Knowing Greta Garbo had never been interviewed by Diane Sawyer, Barbara
Walters or Charlie Rose, this would be the scoop of an afterlifetime. By
supersecret methods, I texted the Spirit World's Dead Celebs with
Double G Initials Dept. Due to a glitch in their system, instead of
Greta Garbo, something went wrong and I ended up with Pedro
Gonzales-Gonzales.



GG: I am the ghost of Pedro Gonzales-Gonzales, a guy so nice, they named me twice.



Me: How do you do?



GG: How do I do? I am dead. How do you think I do?



Me: No offense. It's just that hearing you is a surprise since I was aiming for Greta Garbo.



GG: Good luck with that. Nobody up here ever sees her. The only way we know she's around is the trail of cigarette smoke.



Me: Smoking is allowed there?



GG: Every vice is allowed here. That's why it's heaven.



Me: I hate to sound snobbish but I'm not sure you'll be a hit on Halloween. These days, a lot of people won't know who you are.



GG: Story of my life. I'm only a Ghost Second Class. Callers like
you always try to reach First Class, like Thomas Jefferson or Marilyn
Monroe, or Elvis. You think you're the first to try Garbo? She won't
even take a call from Oprah. You received me instead because you
probably used the same people who designed the Obamacare website. Cheer
up, I'm not totally unknown. I acted with the most famous of all
celebrities -- John Wayne. We did a bunch of movies together like Hondo,
Chisum, and Rio Bravo, and he kept me on his payroll until he died. My
Star on the Hollywood Walk of Fame is right next to his. I'm so proud
it's my star they stand on when they take pictures of his star.



Before that, I was a little famous already for making Groucho laugh
when he asked me "If we got together as an act, what would it be
called?" I said "It would be Gonzales-Gonzales and Marx." Then Groucho
looked at the audience and said, "Do you believe that? Two men in the
act, and I get third billing!"



Me: Well, Wayne and Groucho are good cred and you do have the right initials. I only wish you were scarier.

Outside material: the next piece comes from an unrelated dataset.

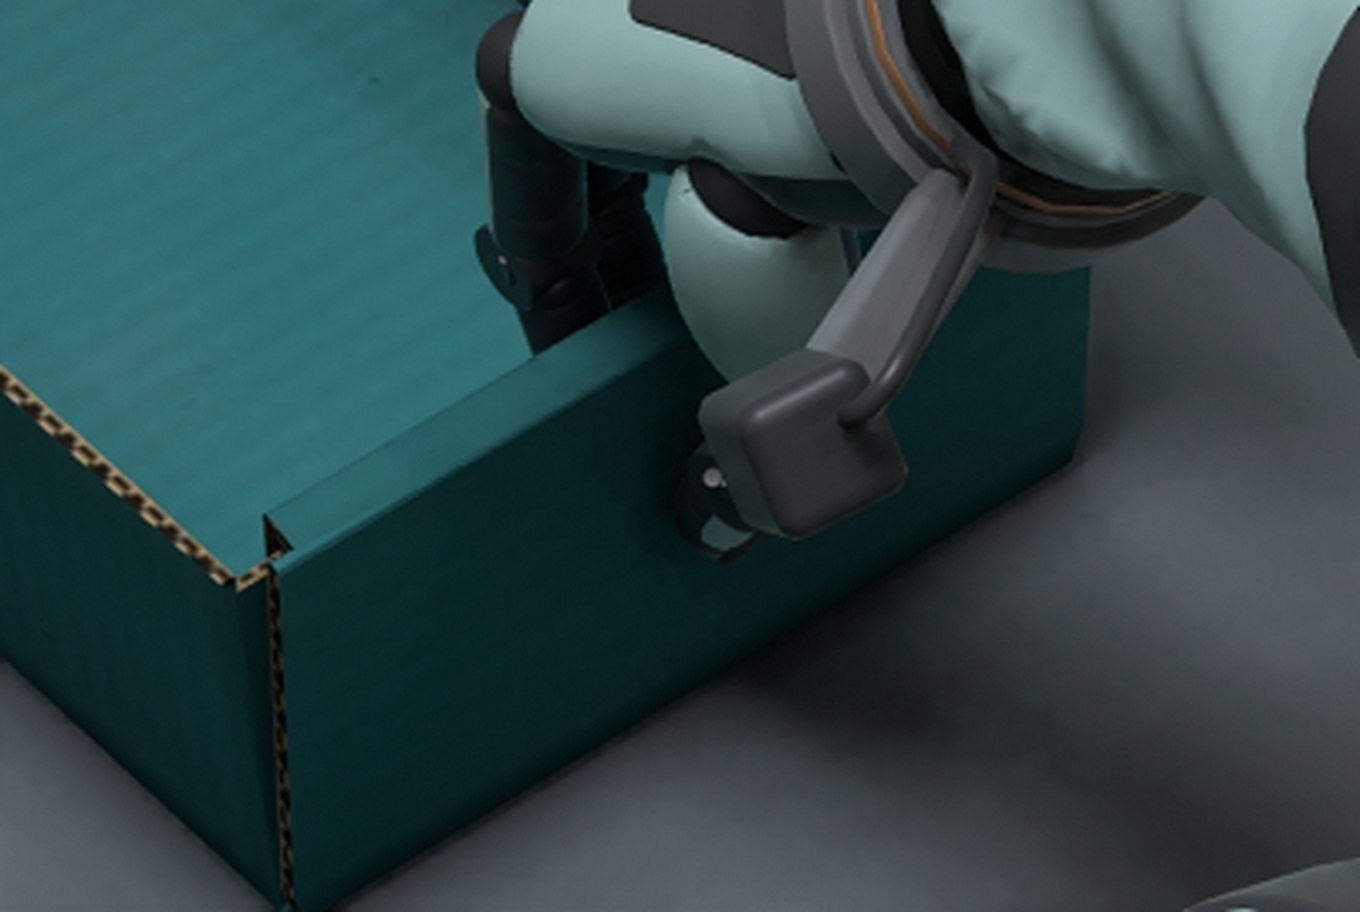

GG: I never played anything scarier than bandits. If only I could land a part today on The Walking Dead,
I'd be on easy street. Talk about authenticity! But my agent's even
deader than I am. I will tell you a secret even TMZ doesn't have. My
real name is not Pedro Gonzales-Gonzales. My real name is Ramiro
Gonzales-Gonzales. There. I told the truth and I feel better now. Still
dead, but better.



Me: You've convinced me, so will you come to my Halloween Party as an apparition and voiceover?



GG: Sorry, I can't. Epcot has me under dead-or-alive contract at Disney World.



Me: Another body blow. No Garbo, not even a ghostly
Gonzalez-Gonzalez. Well, maybe we can get together another time. I think
I'll just go to the Halloween Party as Ted Cruz. It might not do much
for the kids, but it sure will scare the adults.